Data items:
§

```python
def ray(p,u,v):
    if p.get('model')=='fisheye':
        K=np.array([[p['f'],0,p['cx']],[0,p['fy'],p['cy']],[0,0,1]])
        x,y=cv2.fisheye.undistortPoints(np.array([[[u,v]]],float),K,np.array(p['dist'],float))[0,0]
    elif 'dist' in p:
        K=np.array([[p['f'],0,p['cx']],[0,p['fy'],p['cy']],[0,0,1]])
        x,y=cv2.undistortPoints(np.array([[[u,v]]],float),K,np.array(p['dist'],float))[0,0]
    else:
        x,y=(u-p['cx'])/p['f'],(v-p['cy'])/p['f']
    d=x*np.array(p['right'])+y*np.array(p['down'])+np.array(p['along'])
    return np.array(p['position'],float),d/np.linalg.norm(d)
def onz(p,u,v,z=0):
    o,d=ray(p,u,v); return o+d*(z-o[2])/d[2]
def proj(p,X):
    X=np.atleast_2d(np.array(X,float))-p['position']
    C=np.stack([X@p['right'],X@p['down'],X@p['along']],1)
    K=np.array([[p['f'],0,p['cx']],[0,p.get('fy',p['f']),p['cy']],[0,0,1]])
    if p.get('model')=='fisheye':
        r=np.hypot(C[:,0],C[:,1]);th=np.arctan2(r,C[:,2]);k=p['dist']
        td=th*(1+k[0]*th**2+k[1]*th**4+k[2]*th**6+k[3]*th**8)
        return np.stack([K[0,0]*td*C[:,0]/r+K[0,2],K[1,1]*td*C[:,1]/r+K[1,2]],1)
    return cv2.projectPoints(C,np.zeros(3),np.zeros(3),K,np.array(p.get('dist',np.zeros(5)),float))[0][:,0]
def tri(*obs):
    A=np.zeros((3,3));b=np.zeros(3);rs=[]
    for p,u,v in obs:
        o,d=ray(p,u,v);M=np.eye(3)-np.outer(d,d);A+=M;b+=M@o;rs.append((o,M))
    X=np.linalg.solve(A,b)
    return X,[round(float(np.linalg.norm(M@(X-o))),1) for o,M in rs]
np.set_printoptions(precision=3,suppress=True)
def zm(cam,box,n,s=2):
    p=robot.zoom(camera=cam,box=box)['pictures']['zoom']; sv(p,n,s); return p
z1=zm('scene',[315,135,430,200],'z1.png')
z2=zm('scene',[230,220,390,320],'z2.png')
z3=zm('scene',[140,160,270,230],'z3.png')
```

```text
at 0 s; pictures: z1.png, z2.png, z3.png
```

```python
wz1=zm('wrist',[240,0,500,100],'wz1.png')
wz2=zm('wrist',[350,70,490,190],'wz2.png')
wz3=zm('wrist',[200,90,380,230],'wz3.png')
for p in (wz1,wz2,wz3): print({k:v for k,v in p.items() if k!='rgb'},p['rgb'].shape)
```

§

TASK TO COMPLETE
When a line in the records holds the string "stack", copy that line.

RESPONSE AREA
    C=np.stack([X@p['right'],X@p['down'],X@p['along']],1)
        return np.stack([K[0,0]*td*C[:,0]/r+K[0,2],K[1,1]*td*C[:,1]/r+K[1,2]],1)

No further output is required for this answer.